Internet sense of humour

So a funny thing happened to me on the way to the internet. I’ve been monitoring where things are at, seeing if anything new comes up, and lo. A new search hit on ask.com. Apparently there’s enough data on me on the internet now to put me on hiprank.com. Naturally, I don’t rate very well, but it seems well enough to appear on hiprank.com. The thing I found most amusing was that the first thing that appeared (the ranks have changed again since a few hours ago) was:
russian hacker vs shawn sijnstra
which was surprising to say the least. I didn’t even know that my “hipness” was being measured, but there you go. And compared to an apparently mysterious russian hacker. While the issues happened on a Russian registrar, I don’t think I’ve ever identified the “hacker” as anyone in particular. I’m wondering whether it’s just an ad placed with an interesing piece of AI to generate the pages (there’s a lot of ads on that page), or if someone added this stuff manually? Perhaps the same kind of spammers that offer “comments” on this blog to link to their products.
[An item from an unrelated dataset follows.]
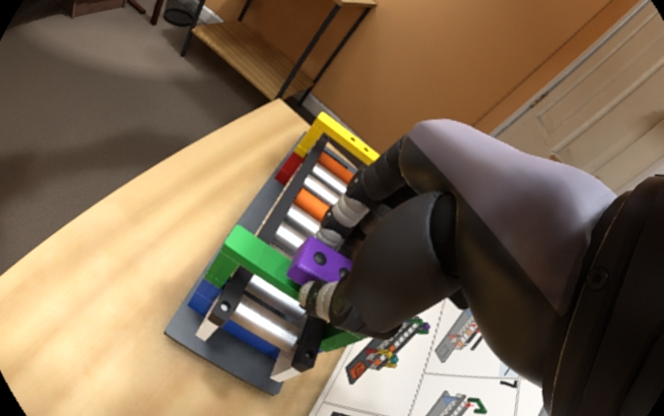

Upon closer inspection, it appears that I’m compared to everything that has been related in this blog about my identity theft. Perhaps a semi-manual process has been used to generate pages, inflating the content on hiprank? Next question though, is how did hiprank suddenly appear on the first page of results on ask.com? They are scraping in to the bottom of page 3 on google.com.au, and top of page 5 on Bing. Oddly enough, duckduckgo doesn’t care. Props to them for working out ask’s ranking scheme.